Jon Shafer's At The Gates

I’d forgotten about this game; DasTactic’s video reminded me of it. Wishlisted, thread watched. I will be waiting to see some honest commentary from these forums before purchasing though; I’m not in the position to buy games at full price unless I’m very confident I’ll get lots of hours out of them.

I’m very very interested in this. 2019 seems to be shaping up to be a very good games year.

Weekly Update #3 went up before the New Year, this update revolves around Economics in At The Gates.

Weekly #4, in which he invokes the R-word.

Another element AtG borrows from roguelikes, Binding of Isaac specifically, is how the factions work. In BoI you start with only a single character and unlock more as you play. Your original character is pretty vanilla and provides players with the “base” gameplay experience, whereas all the others are basically interesting variants distinct in one or two important ways. This adds still more replayability to AtG’s already-robust foundation there. Purists will want to always play the Goths though, as the game was basically designed around and for them, whereas Attila starting with a powerful Horse Archer and being unable to own structures is very much not how the normal game plays.

The way you unlock new factions in AtG is either by conquering their capital or forming an alliance with them (the latter being quite difficult now, but will become less so after diplomacy is fleshed out in a future post-release update). This gives the factions an “achievements with actual meaning” feeling, something I also really like in BoI .

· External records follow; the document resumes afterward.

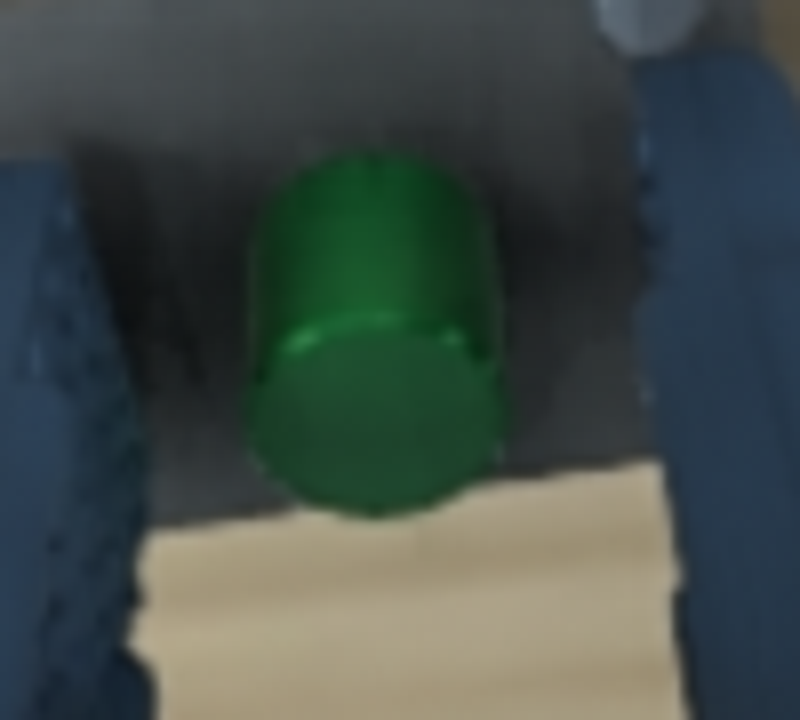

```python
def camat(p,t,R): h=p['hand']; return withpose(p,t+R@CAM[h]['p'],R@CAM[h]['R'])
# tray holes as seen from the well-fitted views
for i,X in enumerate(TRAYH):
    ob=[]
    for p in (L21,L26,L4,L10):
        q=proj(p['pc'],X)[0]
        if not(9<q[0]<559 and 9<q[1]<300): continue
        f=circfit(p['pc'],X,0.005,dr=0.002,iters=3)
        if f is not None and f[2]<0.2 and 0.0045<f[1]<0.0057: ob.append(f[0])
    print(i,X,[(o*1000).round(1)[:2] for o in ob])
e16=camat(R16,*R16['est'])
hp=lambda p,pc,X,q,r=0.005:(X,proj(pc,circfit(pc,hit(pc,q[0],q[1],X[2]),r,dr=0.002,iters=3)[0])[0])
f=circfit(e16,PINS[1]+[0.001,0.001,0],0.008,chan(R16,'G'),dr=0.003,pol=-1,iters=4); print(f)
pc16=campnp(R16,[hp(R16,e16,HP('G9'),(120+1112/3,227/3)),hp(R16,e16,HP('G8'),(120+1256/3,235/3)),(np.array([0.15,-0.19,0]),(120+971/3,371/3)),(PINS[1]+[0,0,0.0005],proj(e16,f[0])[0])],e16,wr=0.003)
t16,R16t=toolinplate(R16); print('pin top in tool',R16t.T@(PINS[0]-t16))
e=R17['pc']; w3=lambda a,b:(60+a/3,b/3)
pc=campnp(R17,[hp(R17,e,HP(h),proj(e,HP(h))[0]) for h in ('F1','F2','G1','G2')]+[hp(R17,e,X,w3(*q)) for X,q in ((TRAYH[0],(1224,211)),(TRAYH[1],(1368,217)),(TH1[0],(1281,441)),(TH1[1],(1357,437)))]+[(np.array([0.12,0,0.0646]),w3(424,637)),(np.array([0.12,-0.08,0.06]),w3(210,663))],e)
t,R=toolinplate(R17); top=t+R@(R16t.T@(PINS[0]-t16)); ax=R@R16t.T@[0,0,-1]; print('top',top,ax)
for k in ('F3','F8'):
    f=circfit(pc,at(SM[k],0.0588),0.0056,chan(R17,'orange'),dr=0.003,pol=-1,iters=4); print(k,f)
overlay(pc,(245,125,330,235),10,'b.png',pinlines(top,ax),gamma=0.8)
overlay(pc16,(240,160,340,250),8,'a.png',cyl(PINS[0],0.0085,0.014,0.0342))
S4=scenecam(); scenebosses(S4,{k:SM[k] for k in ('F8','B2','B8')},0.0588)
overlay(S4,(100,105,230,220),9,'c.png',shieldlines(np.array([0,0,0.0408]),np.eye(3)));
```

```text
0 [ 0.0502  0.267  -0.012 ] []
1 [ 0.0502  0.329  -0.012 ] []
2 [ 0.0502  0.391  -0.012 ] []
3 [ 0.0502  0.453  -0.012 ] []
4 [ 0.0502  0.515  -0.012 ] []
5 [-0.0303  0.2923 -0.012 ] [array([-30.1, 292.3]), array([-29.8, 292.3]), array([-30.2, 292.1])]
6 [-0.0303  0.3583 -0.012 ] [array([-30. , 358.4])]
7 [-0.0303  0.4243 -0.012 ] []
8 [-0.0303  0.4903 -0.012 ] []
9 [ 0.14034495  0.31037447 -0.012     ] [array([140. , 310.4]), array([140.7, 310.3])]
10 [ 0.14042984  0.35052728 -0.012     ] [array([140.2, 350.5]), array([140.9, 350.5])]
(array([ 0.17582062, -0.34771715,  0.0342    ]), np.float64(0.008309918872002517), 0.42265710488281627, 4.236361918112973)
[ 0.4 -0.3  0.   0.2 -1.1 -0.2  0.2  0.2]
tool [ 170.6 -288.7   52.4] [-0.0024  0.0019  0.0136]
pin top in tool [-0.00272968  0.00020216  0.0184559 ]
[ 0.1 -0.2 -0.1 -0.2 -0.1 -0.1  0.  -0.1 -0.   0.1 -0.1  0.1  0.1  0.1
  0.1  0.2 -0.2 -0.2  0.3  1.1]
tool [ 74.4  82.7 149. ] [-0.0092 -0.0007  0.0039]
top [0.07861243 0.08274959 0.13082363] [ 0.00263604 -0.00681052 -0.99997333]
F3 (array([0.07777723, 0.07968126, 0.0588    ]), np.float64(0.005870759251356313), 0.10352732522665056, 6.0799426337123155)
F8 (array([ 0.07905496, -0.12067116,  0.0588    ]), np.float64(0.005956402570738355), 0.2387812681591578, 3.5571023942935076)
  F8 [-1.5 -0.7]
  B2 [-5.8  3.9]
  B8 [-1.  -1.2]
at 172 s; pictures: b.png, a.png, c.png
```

I love this, but I understand some people hate unlocking things.

I like it as well. And considering the default way to play is always available, I think he handles unlocks well here. It’s maddening to play a rogue like and feel like there isn’t any way to achieve victory until you’ve unlocked a ton of meta game crap, imo.

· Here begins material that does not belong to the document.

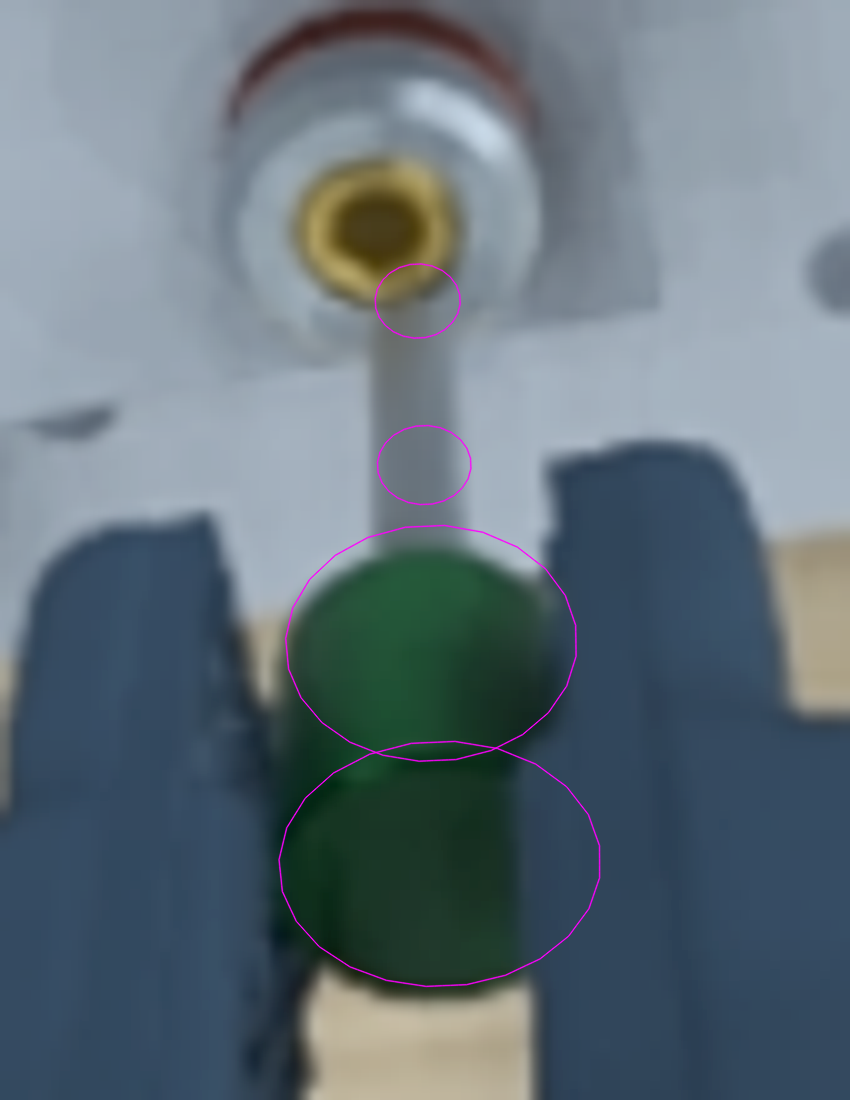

This immediately made me much more interested in the game. Love this structure.

I don’t like that something as important as diplomacy is still essentially under development and will come in a post-release update.

Agreed. This may drop from a Day One purchase to wait-and-see.

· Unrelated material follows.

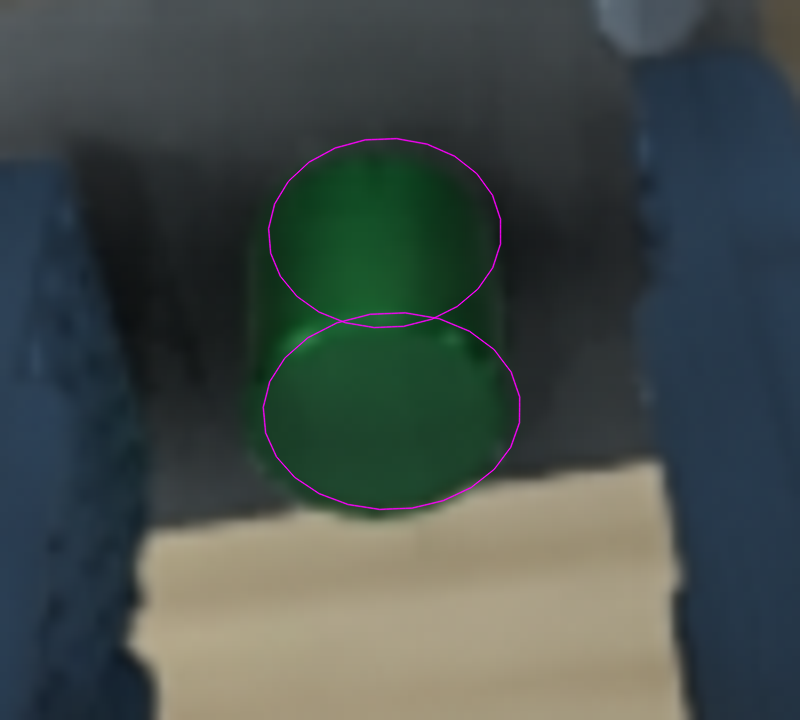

Oh man. This is very problematic. What if the game doesn’t sell well? How much effort will be put into such a critical component in that case?

I’ve been dabbling in the alpha for years and have yet to actually get out of the early game with this, but that’s still a challenge in itself. I would confidently say that diplomacy is not really a concern at that point, you’ve got plenty of other things to worry about.

I imagine when you start butting heads against other tribes for land and resources it may be, but you can declare war on people. I wouldn’t say this requires a Civ-like nuance to dealing with other factions, not to begin with anyway.

In my mind, there is a distinction to be made.

In many games, unlocks grant powers which primarily make the game easier. I find that perverse… so when you are still learning the ropes, the game is objectively harder, and by the time you know the game well, it is objectively easier. No thank you. Yeah, I understand that this gives some players their sense of accomplishment, but I very much prefer my sense of accomplishment to be encapsulated within a single playthough.

But as far as I can tell, At the Gates has unlocks to provide games that are markedly different, rather than easier. I can’t speak for anyone else, but I have no problem with that.

You mean like how Slay the Spire let’s your play as just one character at the start but once that run is complete you unlock the Silent, and then the Defect?

I quite liked that.

Yeah, I like it, but I think an argument can be made that it’s not much different from unlocking fighters in Smash or guns in Battlefield. More options, rather than a straight power increase. Some people hate that. They just want all toys available to them at the start.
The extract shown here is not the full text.